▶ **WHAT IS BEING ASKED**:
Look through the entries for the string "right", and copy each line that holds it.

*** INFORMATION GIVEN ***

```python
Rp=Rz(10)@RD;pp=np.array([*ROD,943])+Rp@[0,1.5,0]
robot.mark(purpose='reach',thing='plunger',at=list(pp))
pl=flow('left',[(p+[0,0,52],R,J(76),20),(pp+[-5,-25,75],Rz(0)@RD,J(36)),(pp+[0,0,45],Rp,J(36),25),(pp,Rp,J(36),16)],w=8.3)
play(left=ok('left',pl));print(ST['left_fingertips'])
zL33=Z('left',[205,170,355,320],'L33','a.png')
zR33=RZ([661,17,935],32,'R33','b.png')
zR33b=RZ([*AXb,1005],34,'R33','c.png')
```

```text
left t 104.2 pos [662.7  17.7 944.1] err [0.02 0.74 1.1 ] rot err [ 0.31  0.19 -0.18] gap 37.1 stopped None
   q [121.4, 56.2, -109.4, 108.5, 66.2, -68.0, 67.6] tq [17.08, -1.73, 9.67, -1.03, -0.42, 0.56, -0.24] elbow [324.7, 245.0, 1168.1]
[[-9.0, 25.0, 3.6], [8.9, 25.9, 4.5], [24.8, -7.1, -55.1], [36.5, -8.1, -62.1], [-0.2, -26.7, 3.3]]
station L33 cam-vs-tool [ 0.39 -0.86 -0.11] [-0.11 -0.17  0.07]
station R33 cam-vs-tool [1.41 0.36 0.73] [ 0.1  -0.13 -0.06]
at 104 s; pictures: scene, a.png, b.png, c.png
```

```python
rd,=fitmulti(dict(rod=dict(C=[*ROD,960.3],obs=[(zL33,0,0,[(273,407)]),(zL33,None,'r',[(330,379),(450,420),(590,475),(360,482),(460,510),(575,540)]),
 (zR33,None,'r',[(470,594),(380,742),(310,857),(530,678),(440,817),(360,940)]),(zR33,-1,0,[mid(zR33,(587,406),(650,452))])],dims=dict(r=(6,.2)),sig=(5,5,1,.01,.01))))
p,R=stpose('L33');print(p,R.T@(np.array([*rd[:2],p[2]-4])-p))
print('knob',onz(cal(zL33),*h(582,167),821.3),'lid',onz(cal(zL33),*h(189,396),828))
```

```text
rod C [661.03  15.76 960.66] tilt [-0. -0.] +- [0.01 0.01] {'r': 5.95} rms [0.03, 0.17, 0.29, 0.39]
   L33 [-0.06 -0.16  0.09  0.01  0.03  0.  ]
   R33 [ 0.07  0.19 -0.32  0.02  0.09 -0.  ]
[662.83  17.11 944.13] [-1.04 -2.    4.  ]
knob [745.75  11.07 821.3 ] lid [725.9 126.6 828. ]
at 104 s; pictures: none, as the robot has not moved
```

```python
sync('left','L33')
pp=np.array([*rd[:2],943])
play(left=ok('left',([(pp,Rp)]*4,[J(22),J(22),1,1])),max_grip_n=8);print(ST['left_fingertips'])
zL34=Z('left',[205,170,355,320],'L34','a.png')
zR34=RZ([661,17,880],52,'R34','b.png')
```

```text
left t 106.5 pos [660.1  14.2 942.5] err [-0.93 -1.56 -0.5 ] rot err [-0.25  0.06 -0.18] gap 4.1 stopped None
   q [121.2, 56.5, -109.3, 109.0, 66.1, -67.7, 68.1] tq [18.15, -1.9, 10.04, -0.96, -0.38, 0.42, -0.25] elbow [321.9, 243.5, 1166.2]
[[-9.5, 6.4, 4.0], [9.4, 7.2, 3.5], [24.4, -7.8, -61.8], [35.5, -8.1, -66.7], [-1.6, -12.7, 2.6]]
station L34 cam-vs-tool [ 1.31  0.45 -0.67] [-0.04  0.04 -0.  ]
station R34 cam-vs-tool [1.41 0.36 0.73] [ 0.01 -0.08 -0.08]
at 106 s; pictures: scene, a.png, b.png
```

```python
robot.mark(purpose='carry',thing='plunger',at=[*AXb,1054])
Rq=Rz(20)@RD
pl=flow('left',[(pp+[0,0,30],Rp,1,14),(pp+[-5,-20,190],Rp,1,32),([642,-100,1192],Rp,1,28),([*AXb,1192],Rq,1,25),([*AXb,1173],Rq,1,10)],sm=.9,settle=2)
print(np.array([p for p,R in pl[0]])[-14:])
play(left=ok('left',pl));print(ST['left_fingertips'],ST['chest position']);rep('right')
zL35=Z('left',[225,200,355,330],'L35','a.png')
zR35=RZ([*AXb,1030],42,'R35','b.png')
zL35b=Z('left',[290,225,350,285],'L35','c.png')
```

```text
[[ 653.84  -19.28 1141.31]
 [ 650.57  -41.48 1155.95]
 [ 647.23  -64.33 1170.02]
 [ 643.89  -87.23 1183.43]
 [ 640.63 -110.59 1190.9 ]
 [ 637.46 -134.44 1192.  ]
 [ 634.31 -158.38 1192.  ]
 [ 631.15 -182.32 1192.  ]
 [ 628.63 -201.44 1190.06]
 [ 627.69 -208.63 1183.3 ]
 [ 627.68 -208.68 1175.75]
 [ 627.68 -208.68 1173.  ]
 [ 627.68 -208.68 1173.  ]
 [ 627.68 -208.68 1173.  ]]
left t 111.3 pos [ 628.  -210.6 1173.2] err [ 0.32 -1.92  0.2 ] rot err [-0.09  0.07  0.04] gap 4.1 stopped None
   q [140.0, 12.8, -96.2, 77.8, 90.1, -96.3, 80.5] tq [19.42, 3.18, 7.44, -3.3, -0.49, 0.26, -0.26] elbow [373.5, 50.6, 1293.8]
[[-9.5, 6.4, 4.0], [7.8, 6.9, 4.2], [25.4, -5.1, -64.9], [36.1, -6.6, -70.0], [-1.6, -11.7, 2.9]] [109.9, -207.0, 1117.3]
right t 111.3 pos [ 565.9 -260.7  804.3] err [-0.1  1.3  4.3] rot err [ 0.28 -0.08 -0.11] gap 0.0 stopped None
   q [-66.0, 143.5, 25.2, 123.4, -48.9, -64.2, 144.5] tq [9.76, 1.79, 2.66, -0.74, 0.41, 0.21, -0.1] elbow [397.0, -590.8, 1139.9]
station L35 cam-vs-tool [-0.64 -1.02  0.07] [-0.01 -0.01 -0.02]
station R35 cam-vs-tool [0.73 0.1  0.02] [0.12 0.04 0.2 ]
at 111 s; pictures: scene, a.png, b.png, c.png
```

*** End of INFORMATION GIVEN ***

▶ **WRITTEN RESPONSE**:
play(left=ok('left',pl));print(ST['left_fingertips'],ST['chest position']);rep('right')
right t 111.3 pos [ 565.9 -260.7  804.3] err [-0.1  1.3  4.3] rot err [ 0.28 -0.08 -0.11] gap 0.0 stopped None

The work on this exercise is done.